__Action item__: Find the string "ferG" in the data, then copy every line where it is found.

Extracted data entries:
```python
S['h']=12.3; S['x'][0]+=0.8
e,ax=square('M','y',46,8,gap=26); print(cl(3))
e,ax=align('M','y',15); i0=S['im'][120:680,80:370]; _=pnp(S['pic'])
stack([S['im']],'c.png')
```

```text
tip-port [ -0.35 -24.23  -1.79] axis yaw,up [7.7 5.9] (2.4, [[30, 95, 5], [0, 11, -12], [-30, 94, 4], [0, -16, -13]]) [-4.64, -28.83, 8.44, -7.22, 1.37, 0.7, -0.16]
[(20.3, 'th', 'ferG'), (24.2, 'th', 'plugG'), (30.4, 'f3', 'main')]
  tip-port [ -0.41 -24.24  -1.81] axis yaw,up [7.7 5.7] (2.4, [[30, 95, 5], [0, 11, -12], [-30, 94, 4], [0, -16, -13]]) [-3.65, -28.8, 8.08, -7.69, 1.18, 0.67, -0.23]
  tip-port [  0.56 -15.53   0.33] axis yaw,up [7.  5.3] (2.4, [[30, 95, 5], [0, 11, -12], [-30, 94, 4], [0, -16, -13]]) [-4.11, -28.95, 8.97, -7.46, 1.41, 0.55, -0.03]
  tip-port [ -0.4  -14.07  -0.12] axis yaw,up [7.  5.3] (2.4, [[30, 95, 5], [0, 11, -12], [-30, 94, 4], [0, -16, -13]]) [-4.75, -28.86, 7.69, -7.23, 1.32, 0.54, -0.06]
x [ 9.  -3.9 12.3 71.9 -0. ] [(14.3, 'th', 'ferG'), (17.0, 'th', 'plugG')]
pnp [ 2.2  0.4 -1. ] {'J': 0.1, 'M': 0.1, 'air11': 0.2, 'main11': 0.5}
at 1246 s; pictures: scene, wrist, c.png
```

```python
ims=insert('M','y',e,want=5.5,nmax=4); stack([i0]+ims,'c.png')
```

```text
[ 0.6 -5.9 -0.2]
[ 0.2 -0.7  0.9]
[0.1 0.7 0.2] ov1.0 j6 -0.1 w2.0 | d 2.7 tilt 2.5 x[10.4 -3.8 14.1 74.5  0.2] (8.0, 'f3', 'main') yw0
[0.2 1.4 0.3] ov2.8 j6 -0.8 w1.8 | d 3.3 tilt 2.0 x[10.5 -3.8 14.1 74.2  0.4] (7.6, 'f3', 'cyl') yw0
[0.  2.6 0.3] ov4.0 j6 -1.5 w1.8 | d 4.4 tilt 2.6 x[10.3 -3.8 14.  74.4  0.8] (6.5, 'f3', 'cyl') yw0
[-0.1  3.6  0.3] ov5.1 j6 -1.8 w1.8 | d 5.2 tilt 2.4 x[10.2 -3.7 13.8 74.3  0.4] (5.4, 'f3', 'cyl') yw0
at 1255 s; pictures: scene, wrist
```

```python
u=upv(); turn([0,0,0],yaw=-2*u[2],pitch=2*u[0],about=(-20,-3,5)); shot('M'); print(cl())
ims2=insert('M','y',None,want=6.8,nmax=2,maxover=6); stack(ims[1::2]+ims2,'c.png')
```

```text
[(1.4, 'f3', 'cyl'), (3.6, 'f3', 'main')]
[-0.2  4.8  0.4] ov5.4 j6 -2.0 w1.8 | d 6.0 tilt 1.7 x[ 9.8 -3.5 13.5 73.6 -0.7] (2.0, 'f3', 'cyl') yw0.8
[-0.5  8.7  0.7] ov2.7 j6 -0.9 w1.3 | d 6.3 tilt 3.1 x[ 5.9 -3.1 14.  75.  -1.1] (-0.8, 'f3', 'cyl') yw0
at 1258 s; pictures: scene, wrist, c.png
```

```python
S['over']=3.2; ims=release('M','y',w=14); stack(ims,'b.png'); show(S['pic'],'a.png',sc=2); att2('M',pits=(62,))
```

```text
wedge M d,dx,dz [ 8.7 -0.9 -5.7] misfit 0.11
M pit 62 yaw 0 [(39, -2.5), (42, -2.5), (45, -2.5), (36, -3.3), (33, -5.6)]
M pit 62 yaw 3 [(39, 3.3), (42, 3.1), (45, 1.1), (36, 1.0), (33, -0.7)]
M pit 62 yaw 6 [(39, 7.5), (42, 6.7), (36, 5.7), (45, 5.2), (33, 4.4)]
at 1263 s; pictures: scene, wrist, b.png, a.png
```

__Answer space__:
[(20.3, 'th', 'ferG'), (24.2, 'th', 'plugG'), (30.4, 'f3', 'main')]
x [ 9.  -3.9 12.3 71.9 -0. ] [(14.3, 'th', 'ferG'), (17.0, 'th', 'plugG')]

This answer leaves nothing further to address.